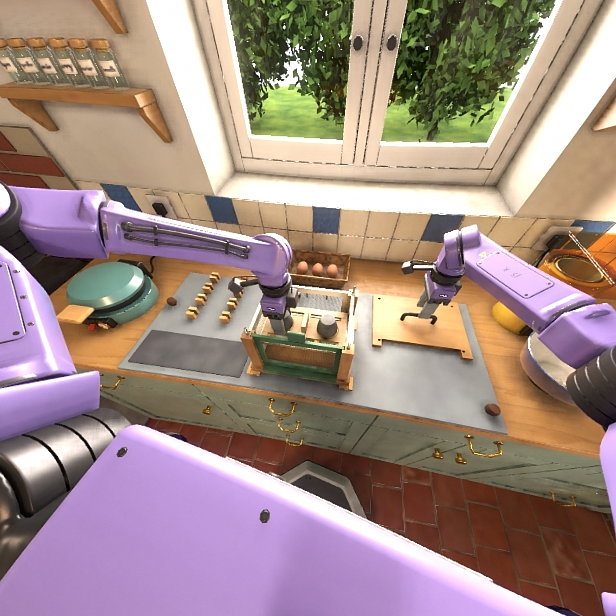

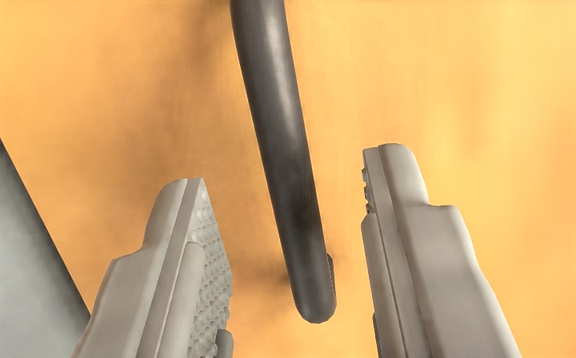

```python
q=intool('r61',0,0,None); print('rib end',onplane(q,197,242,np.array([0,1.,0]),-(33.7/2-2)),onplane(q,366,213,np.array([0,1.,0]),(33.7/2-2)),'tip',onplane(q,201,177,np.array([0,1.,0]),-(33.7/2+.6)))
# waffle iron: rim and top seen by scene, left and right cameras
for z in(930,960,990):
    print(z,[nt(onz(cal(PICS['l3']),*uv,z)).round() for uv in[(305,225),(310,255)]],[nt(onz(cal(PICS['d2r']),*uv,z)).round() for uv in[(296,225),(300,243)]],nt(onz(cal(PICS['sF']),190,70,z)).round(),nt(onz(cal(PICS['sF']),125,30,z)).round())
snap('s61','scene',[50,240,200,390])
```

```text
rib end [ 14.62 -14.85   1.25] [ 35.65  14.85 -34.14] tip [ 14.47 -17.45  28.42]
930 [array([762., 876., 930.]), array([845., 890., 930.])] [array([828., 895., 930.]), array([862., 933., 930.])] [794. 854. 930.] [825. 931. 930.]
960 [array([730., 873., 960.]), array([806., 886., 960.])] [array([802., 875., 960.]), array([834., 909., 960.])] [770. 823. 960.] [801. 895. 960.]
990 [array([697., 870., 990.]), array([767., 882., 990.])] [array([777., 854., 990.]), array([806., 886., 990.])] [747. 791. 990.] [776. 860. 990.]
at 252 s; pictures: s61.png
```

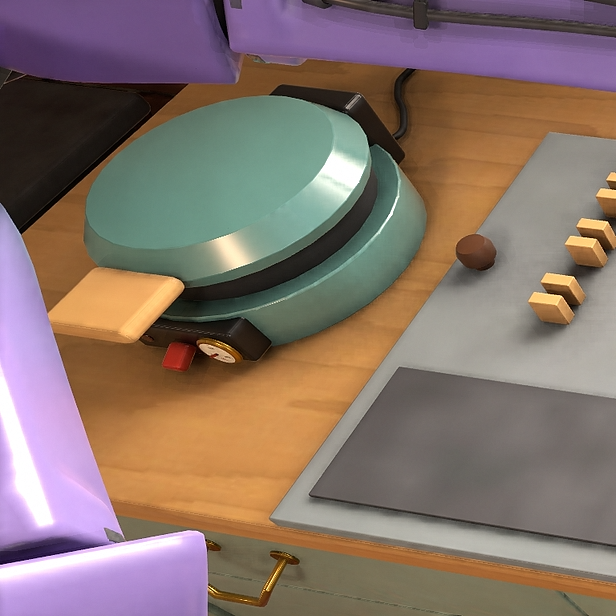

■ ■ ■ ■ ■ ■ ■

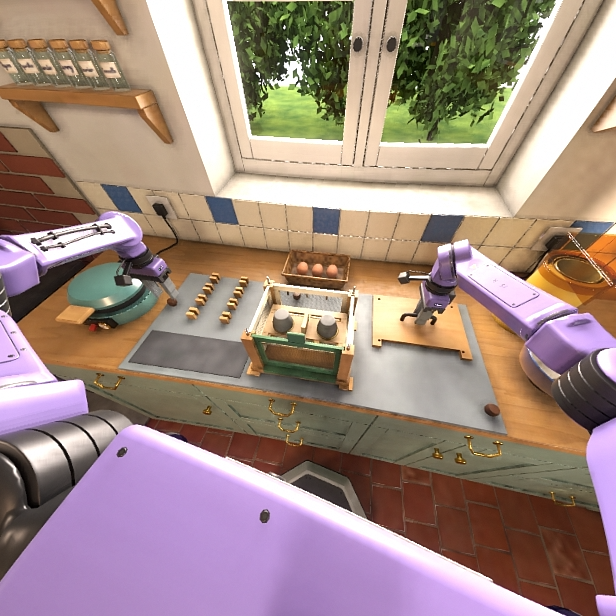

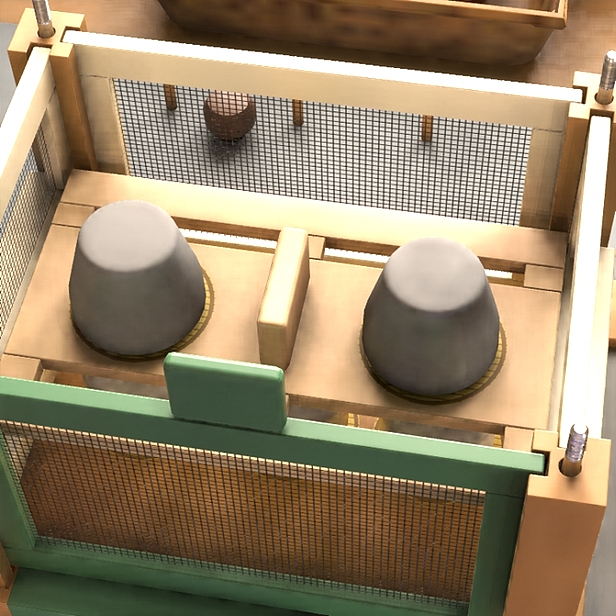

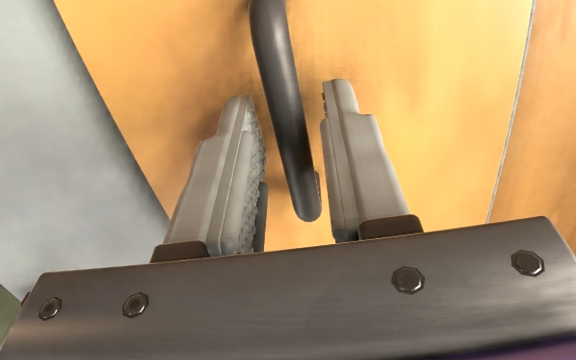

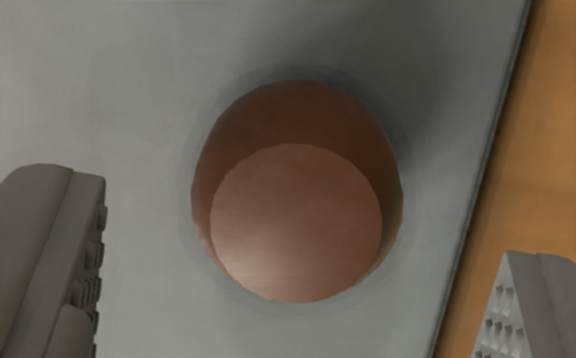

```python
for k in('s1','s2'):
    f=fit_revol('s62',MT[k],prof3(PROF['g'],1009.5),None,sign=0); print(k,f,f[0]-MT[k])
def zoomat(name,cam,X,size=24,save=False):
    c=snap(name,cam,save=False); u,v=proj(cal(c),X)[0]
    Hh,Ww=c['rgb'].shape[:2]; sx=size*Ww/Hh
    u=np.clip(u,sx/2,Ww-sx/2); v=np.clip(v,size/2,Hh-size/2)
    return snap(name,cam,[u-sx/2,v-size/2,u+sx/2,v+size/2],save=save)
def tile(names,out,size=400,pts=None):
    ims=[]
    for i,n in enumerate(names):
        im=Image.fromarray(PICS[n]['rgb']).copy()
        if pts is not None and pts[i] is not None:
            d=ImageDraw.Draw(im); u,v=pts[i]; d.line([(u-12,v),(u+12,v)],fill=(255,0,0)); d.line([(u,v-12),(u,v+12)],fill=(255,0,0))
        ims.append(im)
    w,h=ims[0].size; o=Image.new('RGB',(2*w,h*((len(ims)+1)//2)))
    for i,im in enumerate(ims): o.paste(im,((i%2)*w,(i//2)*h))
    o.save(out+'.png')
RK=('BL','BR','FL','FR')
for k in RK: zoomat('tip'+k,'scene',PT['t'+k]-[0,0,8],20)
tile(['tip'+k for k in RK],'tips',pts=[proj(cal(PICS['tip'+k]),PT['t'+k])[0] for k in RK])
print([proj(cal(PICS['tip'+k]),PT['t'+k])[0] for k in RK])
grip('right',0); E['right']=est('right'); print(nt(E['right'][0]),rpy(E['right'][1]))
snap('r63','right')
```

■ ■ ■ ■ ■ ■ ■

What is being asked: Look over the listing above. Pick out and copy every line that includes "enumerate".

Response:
    for i,n in enumerate(names):
    for i,im in enumerate(ims): o.paste(im,((i%2)*w,(i//2)*h))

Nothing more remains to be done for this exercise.